In a presentation this month at the Mass Spectrometry Applications to the Clinical Laboratory annual meeting in San Diego, Lau reported on a study she and her team had conducted comparing the effectiveness of databases generated using the solid media and broth-based extraction techniques.
Her findings indicated that the NIH database outperformed Bruker's database and that the best results were obtained when researchers used the same extraction method for identifying their isolates as was used to generate the databases they were searching against. For instance, if researchers used direct extraction from solid media, they got the best results searching against a database – like the NIH database – that was built using direct extraction, and vice versa.

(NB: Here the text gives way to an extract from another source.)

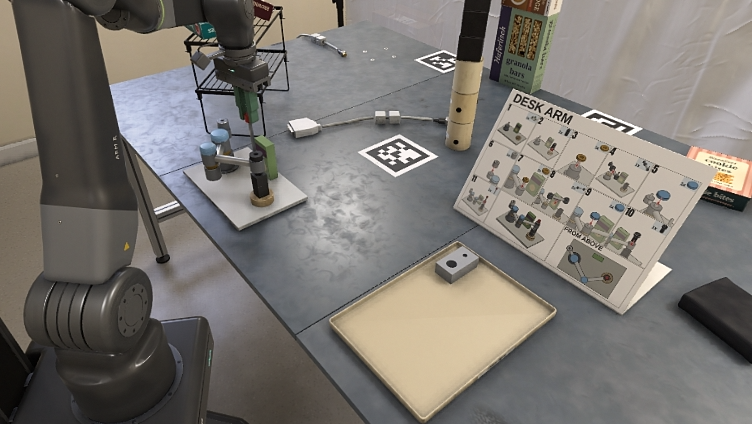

Assuming one extraction method becomes dominant in the field, Lau's findings could have implications for platform adoption. For instance, if direct extraction becomes the preferred method – an occurrence Ledeboer said he considered most likely given its advantage in turnaround time – that could impact the utility of Bruker's broth-based database. Like NIH, BioMérieux, Bruker's main commercial competitor in this space, is pursuing the direct extraction route.
Lau did note, though, that while Bruker's database doesn't work well with direct extraction for some organisms, it does perform well on some of the more common molds like Aspergillus fumigatus.
In an email to ProteoMonitor, Markus Kostrzewa, Bruker's vice president, clinical mass spectrometry R&D, echoed this comment, noting that while "generally it is preferable to use the method which has been used for creation of the database when identification is performed ... this does not mean that generally no identification is possible with solid medium cultivation against the Bruker database."
A common workflow being used by labs using the Bruker database, he said, is to try direct extraction first to see if a good match can be made that way, followed by culturing in broth if this initial attempt doesn't provide a good result.
"As no misidentifications because of using one method with the other database [have been] reported, nothing argues against combining both approaches," he said.